Economists have always believed human beings made choices by being rational and self-interested.
But the economy is a human enterprise, and people, says Shiller, get caught up the "irrational exuberance" of bubbles.
A bubble is a psychological phenomenon. We might be individually rational, but collectively, we can be out of our bloody minds.
You can hear Shiller give a good account of his ideas at this link.
For Shiller, bubbles like the subprime mortgage fiasco are "speculative crises." People get excited. They know what they're doing may not make long-term sense, but lots of people are making piles of money. The market keeps going up. Besides, it's backed by experts, financiers and governments.
So people ask themselves: Am I a fool? Why don't I join in?
What goes up…
Translate this to the subprime crisis in the U.S.: you could buy a house with no money down, pay an absurdly low mortgage (for a few years), and if you couldn't afford it anymore, sell the house. Since real estate would always rise, you'd make a profit. So goes bubble thinking.
But as Shiller tells us, something funny is going on when everyone thinks they're going to get rich.
So the bubble bursts. And people, caught up in this rational madness, are stuck with devalued houses and must walk away from their "investments."

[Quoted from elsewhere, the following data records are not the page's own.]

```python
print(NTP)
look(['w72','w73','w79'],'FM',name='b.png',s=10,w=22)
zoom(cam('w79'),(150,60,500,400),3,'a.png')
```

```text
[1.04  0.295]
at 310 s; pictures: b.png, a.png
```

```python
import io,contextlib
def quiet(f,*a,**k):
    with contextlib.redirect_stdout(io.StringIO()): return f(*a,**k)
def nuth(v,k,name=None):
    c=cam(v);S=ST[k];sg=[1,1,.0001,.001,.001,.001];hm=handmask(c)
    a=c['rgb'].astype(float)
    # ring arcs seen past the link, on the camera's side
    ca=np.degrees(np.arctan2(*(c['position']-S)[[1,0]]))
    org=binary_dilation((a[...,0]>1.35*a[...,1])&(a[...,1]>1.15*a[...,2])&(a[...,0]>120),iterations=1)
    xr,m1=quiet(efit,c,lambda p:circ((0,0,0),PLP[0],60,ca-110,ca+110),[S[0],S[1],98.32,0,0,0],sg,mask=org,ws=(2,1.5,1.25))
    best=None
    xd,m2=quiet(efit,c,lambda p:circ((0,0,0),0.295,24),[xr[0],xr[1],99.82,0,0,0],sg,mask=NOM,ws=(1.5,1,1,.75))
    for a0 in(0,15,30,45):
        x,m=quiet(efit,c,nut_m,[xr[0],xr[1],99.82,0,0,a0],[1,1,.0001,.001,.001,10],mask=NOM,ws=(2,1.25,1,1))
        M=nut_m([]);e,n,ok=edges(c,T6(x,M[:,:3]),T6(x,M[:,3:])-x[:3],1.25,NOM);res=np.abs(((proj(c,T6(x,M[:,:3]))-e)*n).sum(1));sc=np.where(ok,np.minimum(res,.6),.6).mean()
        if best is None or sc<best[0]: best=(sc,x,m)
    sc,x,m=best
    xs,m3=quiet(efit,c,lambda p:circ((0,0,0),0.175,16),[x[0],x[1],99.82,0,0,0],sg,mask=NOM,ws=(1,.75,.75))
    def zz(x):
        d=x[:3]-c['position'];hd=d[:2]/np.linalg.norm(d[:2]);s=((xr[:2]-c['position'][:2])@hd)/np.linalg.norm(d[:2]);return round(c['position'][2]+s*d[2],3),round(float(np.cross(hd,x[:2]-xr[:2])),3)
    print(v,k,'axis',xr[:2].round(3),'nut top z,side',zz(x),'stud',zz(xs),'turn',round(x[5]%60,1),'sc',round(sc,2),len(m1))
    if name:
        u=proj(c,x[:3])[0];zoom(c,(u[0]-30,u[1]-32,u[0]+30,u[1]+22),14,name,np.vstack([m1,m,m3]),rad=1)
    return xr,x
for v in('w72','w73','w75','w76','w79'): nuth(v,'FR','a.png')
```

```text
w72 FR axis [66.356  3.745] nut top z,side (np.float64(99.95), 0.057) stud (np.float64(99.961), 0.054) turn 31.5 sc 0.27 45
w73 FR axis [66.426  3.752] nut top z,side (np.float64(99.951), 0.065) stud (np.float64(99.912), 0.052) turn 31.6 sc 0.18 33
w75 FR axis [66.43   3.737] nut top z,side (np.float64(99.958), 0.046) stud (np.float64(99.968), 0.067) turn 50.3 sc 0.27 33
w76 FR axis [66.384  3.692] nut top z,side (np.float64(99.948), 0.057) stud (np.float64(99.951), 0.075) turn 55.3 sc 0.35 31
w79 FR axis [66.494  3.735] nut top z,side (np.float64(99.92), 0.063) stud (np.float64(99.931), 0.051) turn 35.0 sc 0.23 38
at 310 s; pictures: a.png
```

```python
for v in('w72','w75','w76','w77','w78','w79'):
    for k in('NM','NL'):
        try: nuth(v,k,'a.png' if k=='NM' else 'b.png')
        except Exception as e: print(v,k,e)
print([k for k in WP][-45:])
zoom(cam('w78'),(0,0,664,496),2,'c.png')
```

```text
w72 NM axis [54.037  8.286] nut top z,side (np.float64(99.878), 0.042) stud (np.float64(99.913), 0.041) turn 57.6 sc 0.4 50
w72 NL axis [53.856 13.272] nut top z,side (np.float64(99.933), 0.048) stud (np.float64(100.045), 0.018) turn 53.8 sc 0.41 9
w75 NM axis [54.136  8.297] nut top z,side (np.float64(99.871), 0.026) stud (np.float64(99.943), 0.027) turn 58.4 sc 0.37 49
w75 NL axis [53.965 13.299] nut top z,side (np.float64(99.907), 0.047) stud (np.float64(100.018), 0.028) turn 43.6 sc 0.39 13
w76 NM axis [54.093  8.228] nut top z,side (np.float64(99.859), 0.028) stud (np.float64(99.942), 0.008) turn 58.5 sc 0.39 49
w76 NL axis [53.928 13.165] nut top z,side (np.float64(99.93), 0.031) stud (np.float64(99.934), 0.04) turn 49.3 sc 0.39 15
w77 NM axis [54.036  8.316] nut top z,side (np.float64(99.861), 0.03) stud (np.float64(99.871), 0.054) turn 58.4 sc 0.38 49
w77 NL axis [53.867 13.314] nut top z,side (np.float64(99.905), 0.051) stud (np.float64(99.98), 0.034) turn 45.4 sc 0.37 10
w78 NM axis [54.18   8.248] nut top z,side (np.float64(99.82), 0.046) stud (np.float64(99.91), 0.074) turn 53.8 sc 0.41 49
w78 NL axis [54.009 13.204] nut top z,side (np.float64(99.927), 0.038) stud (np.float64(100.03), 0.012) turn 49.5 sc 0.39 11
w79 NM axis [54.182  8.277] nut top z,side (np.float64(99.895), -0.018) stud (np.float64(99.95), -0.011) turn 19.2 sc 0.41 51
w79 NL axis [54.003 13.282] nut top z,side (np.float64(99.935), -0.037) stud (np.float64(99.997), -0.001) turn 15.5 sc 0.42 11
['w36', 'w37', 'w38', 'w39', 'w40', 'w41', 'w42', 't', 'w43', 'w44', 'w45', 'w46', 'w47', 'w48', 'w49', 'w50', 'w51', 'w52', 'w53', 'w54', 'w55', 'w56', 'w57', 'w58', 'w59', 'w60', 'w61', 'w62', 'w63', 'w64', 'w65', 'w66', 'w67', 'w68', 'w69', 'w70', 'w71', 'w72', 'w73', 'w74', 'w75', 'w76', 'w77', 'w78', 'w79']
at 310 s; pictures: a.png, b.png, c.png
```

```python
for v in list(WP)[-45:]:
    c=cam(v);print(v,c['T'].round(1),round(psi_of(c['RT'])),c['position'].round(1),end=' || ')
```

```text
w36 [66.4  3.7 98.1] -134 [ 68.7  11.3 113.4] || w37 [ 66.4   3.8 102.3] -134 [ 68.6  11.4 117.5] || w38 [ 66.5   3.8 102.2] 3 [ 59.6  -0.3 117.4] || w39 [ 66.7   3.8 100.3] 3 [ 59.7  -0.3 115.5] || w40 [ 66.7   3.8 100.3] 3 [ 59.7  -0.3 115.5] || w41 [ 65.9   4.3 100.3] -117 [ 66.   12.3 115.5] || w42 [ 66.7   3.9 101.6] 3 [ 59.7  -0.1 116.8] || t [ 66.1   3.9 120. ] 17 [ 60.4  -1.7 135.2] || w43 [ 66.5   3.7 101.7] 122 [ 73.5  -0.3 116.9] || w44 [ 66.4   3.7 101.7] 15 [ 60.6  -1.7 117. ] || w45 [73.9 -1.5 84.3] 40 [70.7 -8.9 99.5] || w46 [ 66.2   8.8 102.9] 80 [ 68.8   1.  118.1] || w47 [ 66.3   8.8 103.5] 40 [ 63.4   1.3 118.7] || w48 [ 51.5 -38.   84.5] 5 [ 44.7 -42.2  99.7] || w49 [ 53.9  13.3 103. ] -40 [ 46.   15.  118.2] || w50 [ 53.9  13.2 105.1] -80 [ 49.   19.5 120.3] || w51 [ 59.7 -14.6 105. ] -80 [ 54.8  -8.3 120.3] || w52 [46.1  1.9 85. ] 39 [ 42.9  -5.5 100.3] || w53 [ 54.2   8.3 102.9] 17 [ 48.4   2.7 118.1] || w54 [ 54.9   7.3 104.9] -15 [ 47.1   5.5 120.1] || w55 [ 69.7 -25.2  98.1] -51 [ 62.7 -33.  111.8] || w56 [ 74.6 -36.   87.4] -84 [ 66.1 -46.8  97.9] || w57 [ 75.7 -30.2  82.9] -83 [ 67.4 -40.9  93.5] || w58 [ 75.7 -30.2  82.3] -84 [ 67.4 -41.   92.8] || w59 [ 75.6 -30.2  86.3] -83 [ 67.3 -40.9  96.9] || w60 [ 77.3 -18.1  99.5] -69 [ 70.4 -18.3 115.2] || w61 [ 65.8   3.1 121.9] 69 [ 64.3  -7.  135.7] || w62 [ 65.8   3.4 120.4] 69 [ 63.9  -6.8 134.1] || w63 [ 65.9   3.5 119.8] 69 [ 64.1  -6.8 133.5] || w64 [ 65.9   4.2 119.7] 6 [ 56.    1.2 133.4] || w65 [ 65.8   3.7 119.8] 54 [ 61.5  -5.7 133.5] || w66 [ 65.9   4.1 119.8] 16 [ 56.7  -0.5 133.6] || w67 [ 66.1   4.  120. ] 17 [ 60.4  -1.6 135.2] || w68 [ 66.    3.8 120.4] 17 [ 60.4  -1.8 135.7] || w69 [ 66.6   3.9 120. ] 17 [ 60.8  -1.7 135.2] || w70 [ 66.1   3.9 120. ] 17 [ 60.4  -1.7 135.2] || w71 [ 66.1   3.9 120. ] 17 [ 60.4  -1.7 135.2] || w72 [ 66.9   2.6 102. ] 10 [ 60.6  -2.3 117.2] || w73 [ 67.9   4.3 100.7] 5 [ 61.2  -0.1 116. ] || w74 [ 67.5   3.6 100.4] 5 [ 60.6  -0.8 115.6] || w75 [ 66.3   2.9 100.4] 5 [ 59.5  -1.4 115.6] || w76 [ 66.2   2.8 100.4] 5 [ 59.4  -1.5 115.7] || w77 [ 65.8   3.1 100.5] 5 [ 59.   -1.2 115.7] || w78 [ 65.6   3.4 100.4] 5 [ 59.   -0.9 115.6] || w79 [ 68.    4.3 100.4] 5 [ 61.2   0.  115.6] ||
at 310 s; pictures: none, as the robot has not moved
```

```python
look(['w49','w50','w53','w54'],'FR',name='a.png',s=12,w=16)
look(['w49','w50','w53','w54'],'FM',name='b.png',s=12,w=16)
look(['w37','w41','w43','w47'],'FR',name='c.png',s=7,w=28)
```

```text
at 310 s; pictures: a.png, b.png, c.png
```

People are told all sorts of myths, says Shiller. Like buy real estate because "they ain't making no more land." Only people do one better: they buy houses that stand on tiny plots of earth. Houses aren't land.
People didn't do this 50 years ago, Shiller says.
But people talk. Bits of information become wisdom. And people begin to believe all sorts of things. They believe the stock or real estate market will always go up.
He asks: where did people get this idea? Is it really rational?
So, we are back to money as an instrument of faith. We listen to authorities, our very own financial priesthood, which includes real estate agents, brokers and public servants.
Shiller wants more "disinterested" financial advice for the ordinary person. People who advise you with no stake in what they say. In a sense, he wants people to be protected from their own giddiness, among many other institutional changes.
Be wary of financial idolatry
But let me return to Jacob Needleman and Money and the Meaning of Life. Money is congealed human energy bound up into bits of paper — but it must be comprehensible. It must be transparent. It must mean something solid. Otherwise, it's just a hazy, religious artifact.
There was a good reason the ancient Hebrews warned against idolatry — the First Commandment. Beware of false gods who inhabit the marketplace. Beware of idols who spout obscure formulas. Be wary of collective madness.
Let Economics 101 — and money itself — begin to make sense again.